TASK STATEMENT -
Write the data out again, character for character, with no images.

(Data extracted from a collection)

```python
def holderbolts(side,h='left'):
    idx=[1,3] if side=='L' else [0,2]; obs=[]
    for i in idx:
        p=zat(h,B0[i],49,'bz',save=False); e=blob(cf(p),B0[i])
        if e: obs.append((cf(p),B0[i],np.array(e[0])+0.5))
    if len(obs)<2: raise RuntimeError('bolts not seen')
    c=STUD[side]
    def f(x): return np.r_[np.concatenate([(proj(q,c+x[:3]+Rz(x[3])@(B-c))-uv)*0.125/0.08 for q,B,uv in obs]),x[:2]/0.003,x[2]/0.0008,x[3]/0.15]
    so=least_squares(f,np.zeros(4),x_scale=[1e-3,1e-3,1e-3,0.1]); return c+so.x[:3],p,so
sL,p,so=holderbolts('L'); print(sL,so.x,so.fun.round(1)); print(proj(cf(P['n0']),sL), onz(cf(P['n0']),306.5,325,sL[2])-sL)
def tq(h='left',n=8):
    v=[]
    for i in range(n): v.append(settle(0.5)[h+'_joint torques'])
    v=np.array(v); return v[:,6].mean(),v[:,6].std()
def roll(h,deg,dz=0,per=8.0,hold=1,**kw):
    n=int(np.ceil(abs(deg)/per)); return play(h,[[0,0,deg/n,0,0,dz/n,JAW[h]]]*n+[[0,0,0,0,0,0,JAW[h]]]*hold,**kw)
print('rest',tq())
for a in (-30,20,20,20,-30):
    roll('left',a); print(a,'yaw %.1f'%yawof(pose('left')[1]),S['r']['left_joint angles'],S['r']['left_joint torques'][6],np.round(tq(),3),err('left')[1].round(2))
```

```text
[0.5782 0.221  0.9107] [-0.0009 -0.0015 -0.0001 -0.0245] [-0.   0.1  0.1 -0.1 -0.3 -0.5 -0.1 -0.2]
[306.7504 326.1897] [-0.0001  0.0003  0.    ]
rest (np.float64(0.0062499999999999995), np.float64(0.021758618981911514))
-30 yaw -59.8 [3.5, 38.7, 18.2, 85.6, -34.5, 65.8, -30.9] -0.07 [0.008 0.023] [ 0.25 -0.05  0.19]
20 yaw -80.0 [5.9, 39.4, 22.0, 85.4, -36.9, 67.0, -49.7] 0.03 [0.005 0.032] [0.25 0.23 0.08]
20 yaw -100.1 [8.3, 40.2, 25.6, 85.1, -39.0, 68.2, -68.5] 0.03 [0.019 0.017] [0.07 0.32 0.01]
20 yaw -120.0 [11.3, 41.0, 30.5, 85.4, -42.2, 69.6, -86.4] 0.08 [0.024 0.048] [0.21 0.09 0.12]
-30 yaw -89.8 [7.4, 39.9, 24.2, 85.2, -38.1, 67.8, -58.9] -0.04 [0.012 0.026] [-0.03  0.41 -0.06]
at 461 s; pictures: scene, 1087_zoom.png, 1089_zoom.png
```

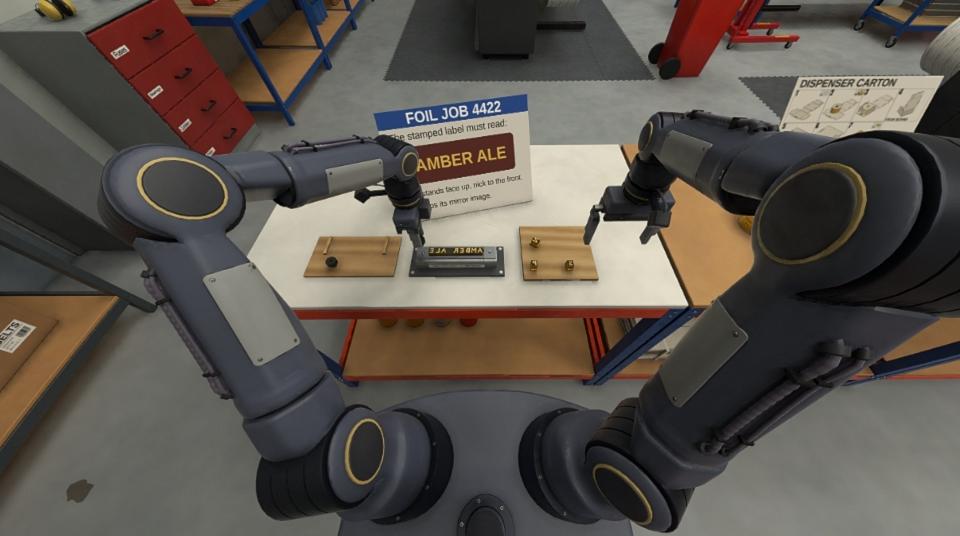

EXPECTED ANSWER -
```python
def holderbolts(side,h='left'):
    idx=[1,3] if side=='L' else [0,2]; obs=[]
    for i in idx:
        p=zat(h,B0[i],49,'bz',save=False); e=blob(cf(p),B0[i])
        if e: obs.append((cf(p),B0[i],np.array(e[0])+0.5))
    if len(obs)<2: raise RuntimeError('bolts not seen')
    c=STUD[side]
    def f(x): return np.r_[np.concatenate([(proj(q,c+x[:3]+Rz(x[3])@(B-c))-uv)*0.125/0.08 for q,B,uv in obs]),x[:2]/0.003,x[2]/0.0008,x[3]/0.15]
    so=least_squares(f,np.zeros(4),x_scale=[1e-3,1e-3,1e-3,0.1]); return c+so.x[:3],p,so
sL,p,so=holderbolts('L'); print(sL,so.x,so.fun.round(1)); print(proj(cf(P['n0']),sL), onz(cf(P['n0']),306.5,325,sL[2])-sL)
def tq(h='left',n=8):
    v=[]
    for i in range(n): v.append(settle(0.5)[h+'_joint torques'])
    v=np.array(v); return v[:,6].mean(),v[:,6].std()
def roll(h,deg,dz=0,per=8.0,hold=1,**kw):
    n=int(np.ceil(abs(deg)/per)); return play(h,[[0,0,deg/n,0,0,dz/n,JAW[h]]]*n+[[0,0,0,0,0,0,JAW[h]]]*hold,**kw)
print('rest',tq())
for a in (-30,20,20,20,-30):
    roll('left',a); print(a,'yaw %.1f'%yawof(pose('left')[1]),S['r']['left_joint angles'],S['r']['left_joint torques'][6],np.round(tq(),3),err('left')[1].round(2))
```

```text
[0.5782 0.221  0.9107] [-0.0009 -0.0015 -0.0001 -0.0245] [-0.   0.1  0.1 -0.1 -0.3 -0.5 -0.1 -0.2]
[306.7504 326.1897] [-0.0001  0.0003  0.    ]
rest (np.float64(0.0062499999999999995), np.float64(0.021758618981911514))
-30 yaw -59.8 [3.5, 38.7, 18.2, 85.6, -34.5, 65.8, -30.9] -0.07 [0.008 0.023] [ 0.25 -0.05  0.19]
20 yaw -80.0 [5.9, 39.4, 22.0, 85.4, -36.9, 67.0, -49.7] 0.03 [0.005 0.032] [0.25 0.23 0.08]
20 yaw -100.1 [8.3, 40.2, 25.6, 85.1, -39.0, 68.2, -68.5] 0.03 [0.019 0.017] [0.07 0.32 0.01]
20 yaw -120.0 [11.3, 41.0, 30.5, 85.4, -42.2, 69.6, -86.4] 0.08 [0.024 0.048] [0.21 0.09 0.12]
-30 yaw -89.8 [7.4, 39.9, 24.2, 85.2, -38.1, 67.8, -58.9] -0.04 [0.012 0.026] [-0.03  0.41 -0.06]
at 461 s; pictures: scene, 1087_zoom.png, 1089_zoom.png
```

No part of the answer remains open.